« Aujourd'hui, le vrai défi consiste à construire une médecine de précision, capable d'offrir des thérapies de plus en plus ciblées, des médicaments personnalisés conçus pour le patient individuel, qui agissent sur les mécanismes biologiques sous-jacents à la maladie. C'est la direction indiquée par la science, et c'est notre tâche de le transformer en une perspective concrète des soins et du développement pour le pays ». Ainsi, Rosario Rizzuto, président du National Center for the Development of Genecical Therapies and Drugs in ARN et directeur du Département des sciences biomédicales de l'Université de Padoue, ouvrant les travaux du premier Congrès scientifique national du Centre aujourd'hui à Naples, prévu jusqu'à demain à la Federico II University.
Financé avec plus de 320 millions d'euros grâce au PNRR – Mission 4 Education and Research, le Centre a déjà mobilisé 70% des ressources disponibles, activant un réseau de collaborations impliquant des universités, des IRCC, des organismes de recherche, des sociétés de biotechnologie et des startups. 42% des fonds étaient destinés au sud, où une partie importante des activités de recherche, de formation et de transfert de technologie est concentrée. «Nous avons construit un écosystème vertueux – explique Rizzuto – qui produit de nouvelles connaissances, renforce la chaîne d'approvisionnement de santé et crée des opportunités pour les jeunes chercheurs et chercheurs, avec plus de 1 700 personnes impliquées, dont 700 nouvelles embauches (dont plus de 65%) et 170 doctorats actifs dans les diverses pôles du centre non seulement dans le sud, mais dans le cadre de l'entrepréneure dans le Terre Ici à Naples « . Une attention particulière a également été accordée à la formation, avec des initiatives ciblées telles que le programme de placement créé en collaboration avec la Fondation Emblem et la Pharmatech Academy Active dans le district de Scampia, qui a déjà formé 46 jeunes dans des secteurs hautement spécialisés.
« Nos recherches génèrent des résultats importants – souligne Rizzuto – mais ce qui compte, c'est que ces progrès se traduisent immédiatement par des brevets, la naissance des startups, la protection de la propriété intellectuelle et la formation entrepreneuriale.
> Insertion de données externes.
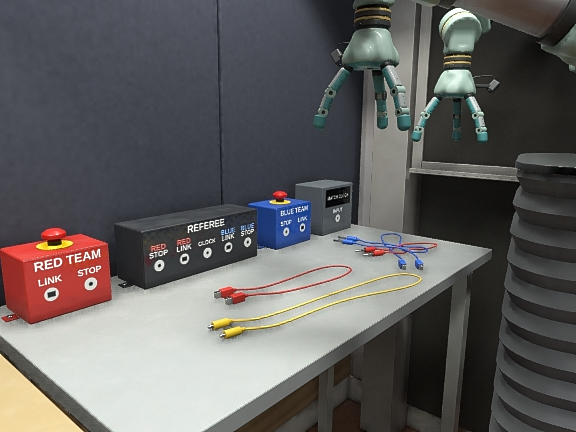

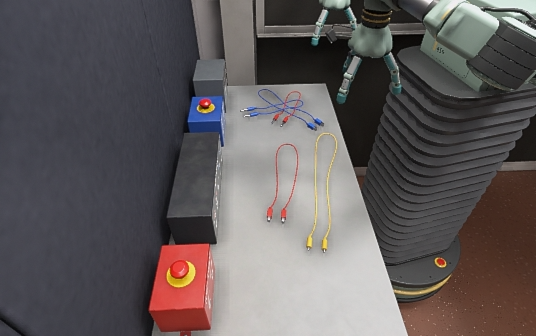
Le but est de fermer le cercle: de la science aux soins, avec une voie entièrement développée en Italie ». Rizzuto a ensuite mis en évidence la valeur de la structure du consortium du centre, qui s'unit dans une seule direction de recherche et d'universités publiques, des institutions non directement contrôlées par le MUR et les entreprises privées. « Les centres nationaux – spécifient – en découlent également: créer un environnement dans lequel différentes compétences fonctionnent ensemble sur des projets communs, comparer quotidiennement, partager les connaissances et les visions. C'est ce qui rend possible un saut qualitatif dans la recherche et l'innovation ».